Rintik hujan menetes di atap seng tua panti asuhan kecil di pinggiran kota. Bau kayu lembab bercampur tanah basah memenuhi ruangan sempit itu. Di salah satu sudut, seorang anak perempuan duduk dengan kaki terlipat, menatap kaca jendela berembun. Rambutnya berantakan, matanya tidak terlalu sendu, justru kosong tapi... bukan berarti tanpa nyawa.
"Lana," panggil seorang pengasuh dengan suara riang, meski lelahnya jelas terdengar. "Jangan melamun terus. Pergilah bermasa anak-anak lain yang sedang lagi main."

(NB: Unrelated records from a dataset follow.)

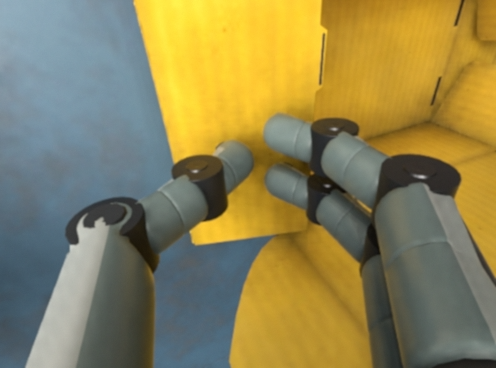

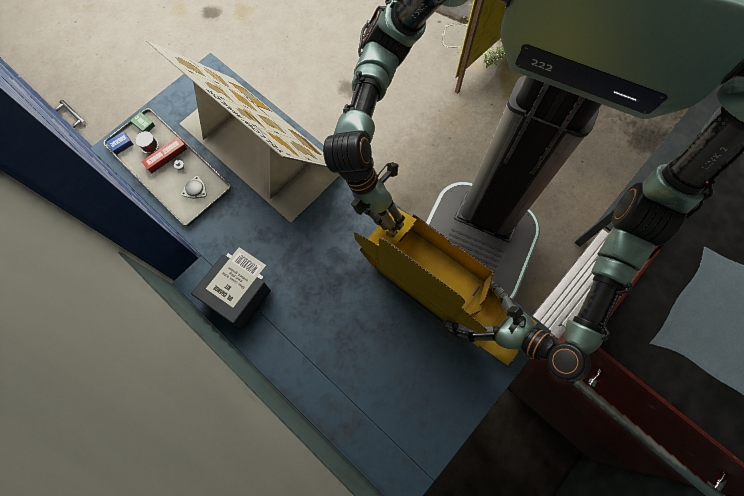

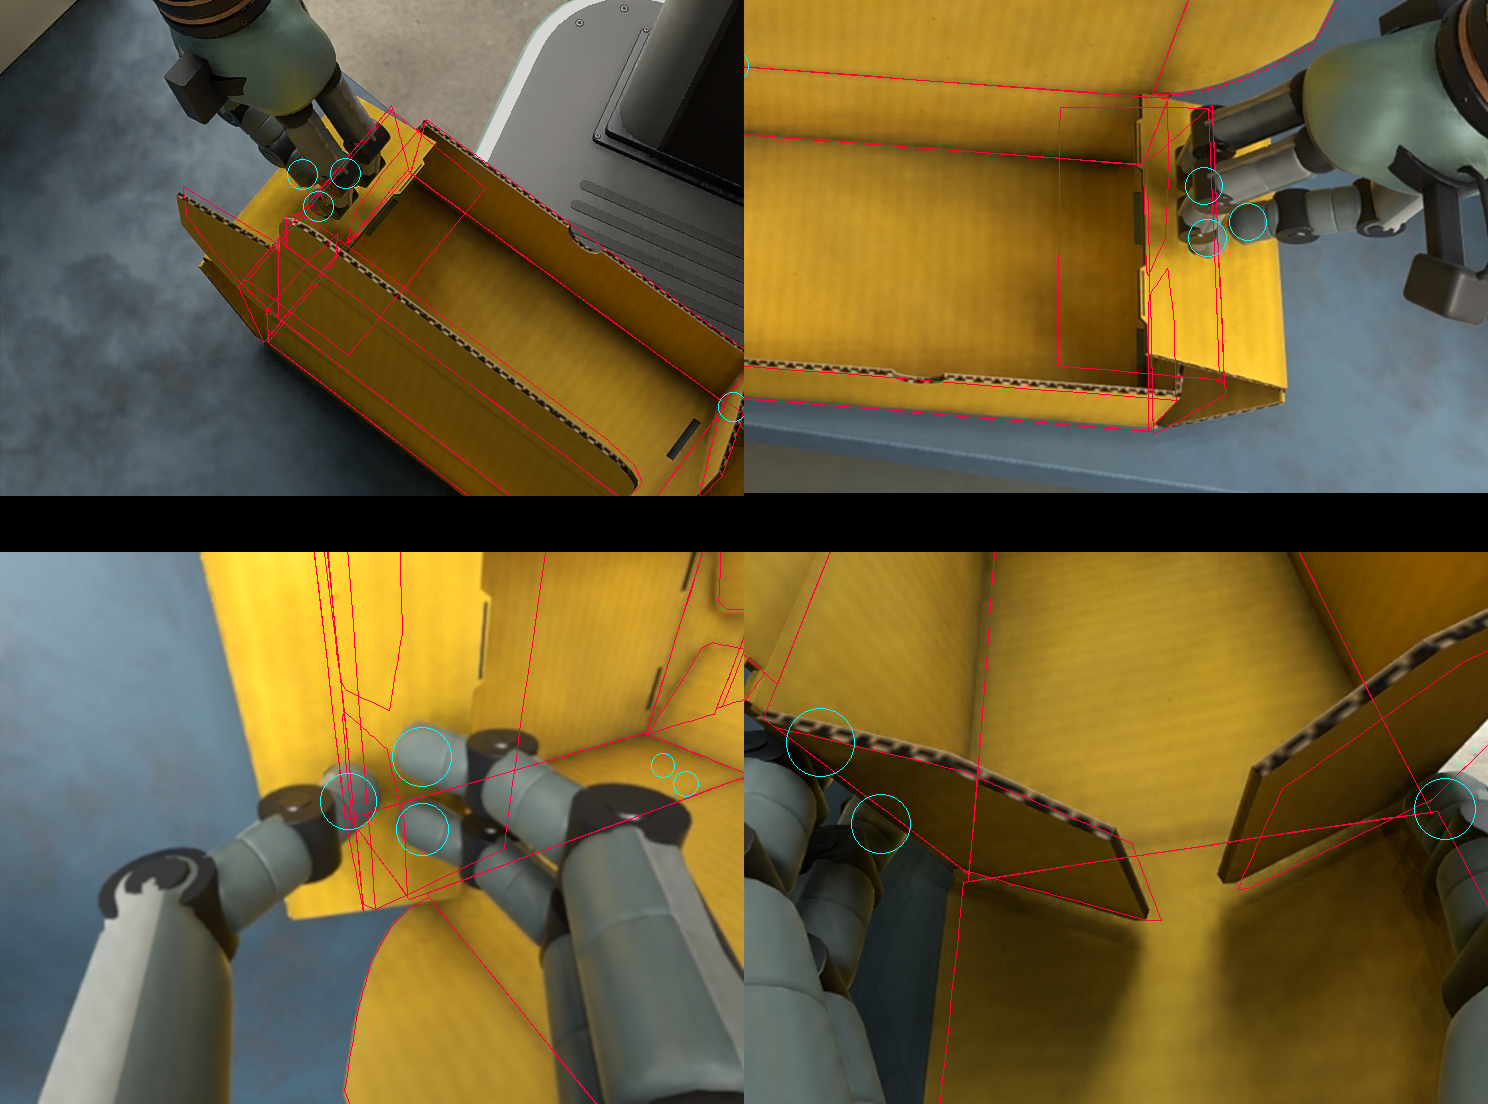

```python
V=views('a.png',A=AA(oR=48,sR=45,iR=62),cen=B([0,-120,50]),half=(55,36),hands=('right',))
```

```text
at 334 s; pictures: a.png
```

Anak itu-Lana-menoleh sebentar. Senyumnya tipis, lebih seperti basa-basi.
"Mereka Mainnya ribut. Aku engga suka, pusing," jawabnya santai, nada suaranya datar tapi ujung bibirnya sedikit melengkung seperti bercanda.
Pengasuh itu hanya menghela napas. Lana memang berbeda. Anak-anak lain berebut perhatian, suka bertanya tentang orang tua mereka. Lana tidak. Bagi Lana, pertanyaan itu membosankan.
"Apa kamu nggak pernah penasaran, siapa orang tuamu?" tanya pengasuh itu tiba-tiba. Lana mengangkat alis. "Kalau mereka mau ada di sini, mereka pasti udah ada dari dulu, kan? Jadi... ya udah."
Jawaban itu sederhana, tapi menyimpan jarak. Lana tidak menolak kenyataan, tapi juga tidak mencarinya. Tapi ia tidak tahu apa yang akan menantikannya dimasa yang akan datang.
"di lahirkan oleh orang orang sekuat baja, bertemu dengan orang orang yang kuat layaknya berlian, namun sayangnya aku hanyalah sebuah kaca yang gampang pecah."
- Caine Chana
!! WARN, Tidak ada BxB, alur cerita tidak sama dengan yang asli, beserta cerita ini pure dari otak authornya yang stress ampe muter banyak lagu untuk referensi!!